Correlation Between Meta Financial and STRAYER EDUCATION
Can any of the company-specific risk be diversified away by investing in both Meta Financial and STRAYER EDUCATION at the same time? Although using a correlation coefficient on its own may not help to predict future stock returns, this module helps to understand the diversifiable risk of combining Meta Financial and STRAYER EDUCATION into the same portfolio, which is an essential part of the fundamental portfolio management process.
By analyzing existing cross correlation between Meta Financial Group and STRAYER EDUCATION, you can compare the effects of market volatilities on Meta Financial and STRAYER EDUCATION and check how they will diversify away market risk if combined in the same portfolio for a given time horizon. You can also utilize pair trading strategies of matching a long position in Meta Financial with a short position of STRAYER EDUCATION. Check out your portfolio center. Please also check ongoing floating volatility patterns of Meta Financial and STRAYER EDUCATION.
Diversification Opportunities for Meta Financial and STRAYER EDUCATION
0.91 | Correlation Coefficient |
Almost no diversification
The 3 months correlation between Meta and STRAYER is 0.91. Overlapping area represents the amount of risk that can be diversified away by holding Meta Financial Group and STRAYER EDUCATION in the same portfolio, assuming nothing else is changed.
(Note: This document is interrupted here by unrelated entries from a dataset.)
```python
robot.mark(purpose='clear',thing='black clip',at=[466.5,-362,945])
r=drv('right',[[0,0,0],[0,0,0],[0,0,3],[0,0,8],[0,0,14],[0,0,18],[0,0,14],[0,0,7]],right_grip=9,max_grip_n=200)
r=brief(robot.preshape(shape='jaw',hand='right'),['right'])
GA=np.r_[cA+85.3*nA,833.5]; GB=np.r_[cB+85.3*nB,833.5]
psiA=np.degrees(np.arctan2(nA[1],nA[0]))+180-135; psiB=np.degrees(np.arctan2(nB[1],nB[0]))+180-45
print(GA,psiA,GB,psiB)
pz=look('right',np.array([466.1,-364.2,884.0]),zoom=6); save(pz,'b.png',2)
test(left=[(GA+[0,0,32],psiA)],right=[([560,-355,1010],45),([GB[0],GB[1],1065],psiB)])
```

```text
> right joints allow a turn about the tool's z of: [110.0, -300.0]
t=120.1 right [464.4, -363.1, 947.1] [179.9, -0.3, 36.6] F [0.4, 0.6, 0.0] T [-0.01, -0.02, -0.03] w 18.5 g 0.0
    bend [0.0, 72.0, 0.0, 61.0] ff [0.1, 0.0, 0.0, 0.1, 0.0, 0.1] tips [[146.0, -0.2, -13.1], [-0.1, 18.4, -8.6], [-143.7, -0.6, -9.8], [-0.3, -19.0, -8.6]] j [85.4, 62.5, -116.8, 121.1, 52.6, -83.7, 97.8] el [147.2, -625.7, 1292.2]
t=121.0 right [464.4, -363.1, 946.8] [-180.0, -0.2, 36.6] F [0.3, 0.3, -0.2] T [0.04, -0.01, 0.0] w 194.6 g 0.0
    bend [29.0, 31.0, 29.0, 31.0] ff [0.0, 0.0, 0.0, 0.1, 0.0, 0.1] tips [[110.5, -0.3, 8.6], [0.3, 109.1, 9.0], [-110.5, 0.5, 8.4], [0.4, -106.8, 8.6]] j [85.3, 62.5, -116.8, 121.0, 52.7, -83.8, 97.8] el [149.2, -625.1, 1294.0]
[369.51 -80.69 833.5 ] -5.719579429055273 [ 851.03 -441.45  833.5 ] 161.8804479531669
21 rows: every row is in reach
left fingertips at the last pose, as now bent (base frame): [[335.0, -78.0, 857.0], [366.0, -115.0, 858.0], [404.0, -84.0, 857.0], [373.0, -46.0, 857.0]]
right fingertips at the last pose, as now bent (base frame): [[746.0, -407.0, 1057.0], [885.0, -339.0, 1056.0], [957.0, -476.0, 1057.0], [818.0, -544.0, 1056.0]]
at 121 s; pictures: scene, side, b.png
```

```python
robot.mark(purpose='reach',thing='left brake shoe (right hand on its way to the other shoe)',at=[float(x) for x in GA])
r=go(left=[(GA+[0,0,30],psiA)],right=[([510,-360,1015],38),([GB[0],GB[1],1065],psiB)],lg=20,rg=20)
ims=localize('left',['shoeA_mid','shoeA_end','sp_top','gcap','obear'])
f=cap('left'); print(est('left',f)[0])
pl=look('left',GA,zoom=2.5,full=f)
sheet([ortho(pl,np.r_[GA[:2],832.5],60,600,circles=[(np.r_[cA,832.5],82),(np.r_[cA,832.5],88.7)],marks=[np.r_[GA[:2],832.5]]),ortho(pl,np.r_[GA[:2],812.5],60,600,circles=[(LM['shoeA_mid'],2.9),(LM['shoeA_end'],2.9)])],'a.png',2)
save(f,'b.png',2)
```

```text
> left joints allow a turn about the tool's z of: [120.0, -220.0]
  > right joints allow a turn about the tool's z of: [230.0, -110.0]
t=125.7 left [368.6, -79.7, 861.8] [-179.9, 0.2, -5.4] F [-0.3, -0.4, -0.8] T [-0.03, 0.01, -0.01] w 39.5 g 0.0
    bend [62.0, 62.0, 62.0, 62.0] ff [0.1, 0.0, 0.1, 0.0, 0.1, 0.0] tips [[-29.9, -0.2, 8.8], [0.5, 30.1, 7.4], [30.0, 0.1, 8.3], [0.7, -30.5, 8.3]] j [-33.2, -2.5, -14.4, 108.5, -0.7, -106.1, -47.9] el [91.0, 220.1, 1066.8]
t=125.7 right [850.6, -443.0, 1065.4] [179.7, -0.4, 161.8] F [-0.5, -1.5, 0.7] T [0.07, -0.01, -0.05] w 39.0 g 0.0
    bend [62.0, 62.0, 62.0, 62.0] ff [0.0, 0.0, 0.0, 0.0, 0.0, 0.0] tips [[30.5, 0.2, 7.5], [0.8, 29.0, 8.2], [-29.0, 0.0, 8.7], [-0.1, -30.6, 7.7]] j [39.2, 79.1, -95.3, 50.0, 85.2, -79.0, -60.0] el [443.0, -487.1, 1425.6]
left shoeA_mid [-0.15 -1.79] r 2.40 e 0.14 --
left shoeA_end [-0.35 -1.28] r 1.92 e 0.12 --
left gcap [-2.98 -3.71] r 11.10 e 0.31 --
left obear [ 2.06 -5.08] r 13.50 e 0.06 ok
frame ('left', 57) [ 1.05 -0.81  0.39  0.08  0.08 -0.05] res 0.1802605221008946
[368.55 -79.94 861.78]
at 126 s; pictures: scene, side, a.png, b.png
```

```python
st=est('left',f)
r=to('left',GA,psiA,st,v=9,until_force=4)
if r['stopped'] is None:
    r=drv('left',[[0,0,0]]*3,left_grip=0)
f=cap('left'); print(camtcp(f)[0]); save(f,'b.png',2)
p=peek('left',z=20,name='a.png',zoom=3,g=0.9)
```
The correlation between historical prices or returns on STRAYER EDUCATION and Meta Financial is a relative statistical measure of the degree to which these equity instruments tend to move together. The correlation coefficient measures the extent to which returns on Meta Financial Group are associated (or correlated) with STRAYER EDUCATION. Values of the correlation coefficient range from -1 to +1, where. The correlation of zero (0) is possible when the price movement of STRAYER EDUCATION has no effect on the direction of Meta Financial i.e., Meta Financial and STRAYER EDUCATION go up and down completely randomly.
Pair Corralation between Meta Financial and STRAYER EDUCATION
Assuming the 90 days horizon Meta Financial Group is expected to generate 1.19 times more return on investment than STRAYER EDUCATION. However, Meta Financial is 1.19 times more volatile than STRAYER EDUCATION. It trades about 0.27 of its potential returns per unit of risk. STRAYER EDUCATION is currently generating about 0.24 per unit of risk. If you would invest 7,150 in Meta Financial Group on November 6, 2024 and sell it today you would earn a total of 600.00 from holding Meta Financial Group or generate 8.39% return on investment over 90 days.
Time Period | 3 Months [change] |
Direction | Moves Together |
Strength | Very Strong |
Accuracy | 100.0% |
Values | Daily Returns |
Meta Financial Group vs. STRAYER EDUCATION
Performance |
Timeline |
Meta Financial Group |
STRAYER EDUCATION |
Meta Financial and STRAYER EDUCATION Volatility Contrast
Predicted Return Density |
Returns |
Pair Trading with Meta Financial and STRAYER EDUCATION
The main advantage of trading using opposite Meta Financial and STRAYER EDUCATION positions is that it hedges away some unsystematic risk. Because of two separate transactions, even if Meta Financial position performs unexpectedly, STRAYER EDUCATION can make up some of the losses. Pair trading also minimizes risk from directional movements in the market. For example, if an entire industry or sector drops because of unexpected headlines, the short position in STRAYER EDUCATION will offset losses from the drop in STRAYER EDUCATION's long position.Meta Financial vs. POSBO UNSPADRS20YC1 | Meta Financial vs. Postal Savings Bank | Meta Financial vs. Oversea Chinese Banking | Meta Financial vs. UNICREDIT SPA ADR |
STRAYER EDUCATION vs. DELTA AIR LINES | STRAYER EDUCATION vs. Ryanair Holdings plc | STRAYER EDUCATION vs. Osisko Metals | STRAYER EDUCATION vs. Fortescue Metals Group |
Check out your portfolio center.Note that this page's information should be used as a complementary analysis to find the right mix of equity instruments to add to your existing portfolios or create a brand new portfolio. You can also try the Transaction History module to view history of all your transactions and understand their impact on performance.